I complimented him on what he'd done with the place, and he went on to show me everything else. You know...the box of raisins, his towel, his roommate, fifteen white shirts, and his carpet. And I must admit...all seven of his possessions are very, very nice.
12 comments:
I am impressed, he has seven posesions, I only has 3. Two picture frames, I do not have the space in my cubicle for even one of them. What he needs is a plasma TV and stereo.
Yes, my brother is a 28 year old bachelor and he couldn't care less about decor. He has a big ass tv and that pretty much sums up his ability to buy household things. In a way, I kinda envy men the ability to not care about their surroundings. In all reality, it is a bit trivial.
2 things:
1. You drink Dirty Martini's?
2. Where is my Christmas letter?
Vanilla...no, I only sniff and dream about dirty martinis. And didn't I tell you that it wouldn't be there by Christmas? Maybe by Janurary 8th...we'll see.
Glad he hung up the picture! I'll have to dig through my basement for some more decorations. :)
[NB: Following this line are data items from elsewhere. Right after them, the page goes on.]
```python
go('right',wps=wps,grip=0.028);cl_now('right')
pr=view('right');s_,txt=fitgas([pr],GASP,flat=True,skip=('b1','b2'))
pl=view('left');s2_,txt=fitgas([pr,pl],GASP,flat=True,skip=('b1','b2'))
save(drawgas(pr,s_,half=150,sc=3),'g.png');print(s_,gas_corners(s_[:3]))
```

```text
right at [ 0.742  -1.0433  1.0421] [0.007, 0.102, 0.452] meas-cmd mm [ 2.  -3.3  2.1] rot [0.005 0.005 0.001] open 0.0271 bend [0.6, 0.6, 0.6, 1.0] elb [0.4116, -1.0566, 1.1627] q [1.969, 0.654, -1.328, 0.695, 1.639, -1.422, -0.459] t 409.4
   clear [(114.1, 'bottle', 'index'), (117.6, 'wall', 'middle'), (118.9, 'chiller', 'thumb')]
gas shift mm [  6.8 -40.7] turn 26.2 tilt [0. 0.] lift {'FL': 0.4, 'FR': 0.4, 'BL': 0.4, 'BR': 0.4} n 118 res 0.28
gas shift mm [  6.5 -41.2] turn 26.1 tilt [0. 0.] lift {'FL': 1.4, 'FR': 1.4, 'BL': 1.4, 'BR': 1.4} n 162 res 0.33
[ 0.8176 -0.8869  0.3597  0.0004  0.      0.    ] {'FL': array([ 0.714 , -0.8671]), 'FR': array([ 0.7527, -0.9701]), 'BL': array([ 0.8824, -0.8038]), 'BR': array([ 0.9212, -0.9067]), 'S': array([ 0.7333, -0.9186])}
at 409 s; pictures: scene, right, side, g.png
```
Rick is too busy worrying about your health care coverage to buy decorations!
You have to get used to the taste of Diet Coke. Drink it every day for 30 days and then tell me you don't love it.
Bwa-ha-ha
Back when I was single, three of my single guy friends got an apartment. They all had jobs. Only one of them had an actual bed frame, the others just threw their mattresses on the floor. They bought black leather couches (of course) and a big-screen tv and called it good.
Do not speak ill of the Diet Coke! Diet Coke is a good friend. Diet Coke has been THERE for me in my time of need.
This reminds me of someone close . . . Allan. Since I've moved out for my job he's reverted to bachelor mode. His apartment isn't sparse, but it is missing cohesion and orderliness. You know, laundry scattered everywhere and two weeks of dishes all over the place. I'm going to have to retrain him when we're living together again in the summer.
I don't like diet coke, but then I don't like regular coke either. You should try diet Dr. Pepper. The cherry vanilla flavor is particularly good.
Diet coke with splenda isn't quite as yucky as the regular.
Jill
Diet coke tasting like Windex? Totally. Well, almost totally. I've never tasted Windex. But I can't stand Diet Coke and am totally baffled by the die-hards.
It's got to be some kind of male chromosome abnormality. An inherent DNA freakazoid. Serious XY imbalance. What other explanation could there be?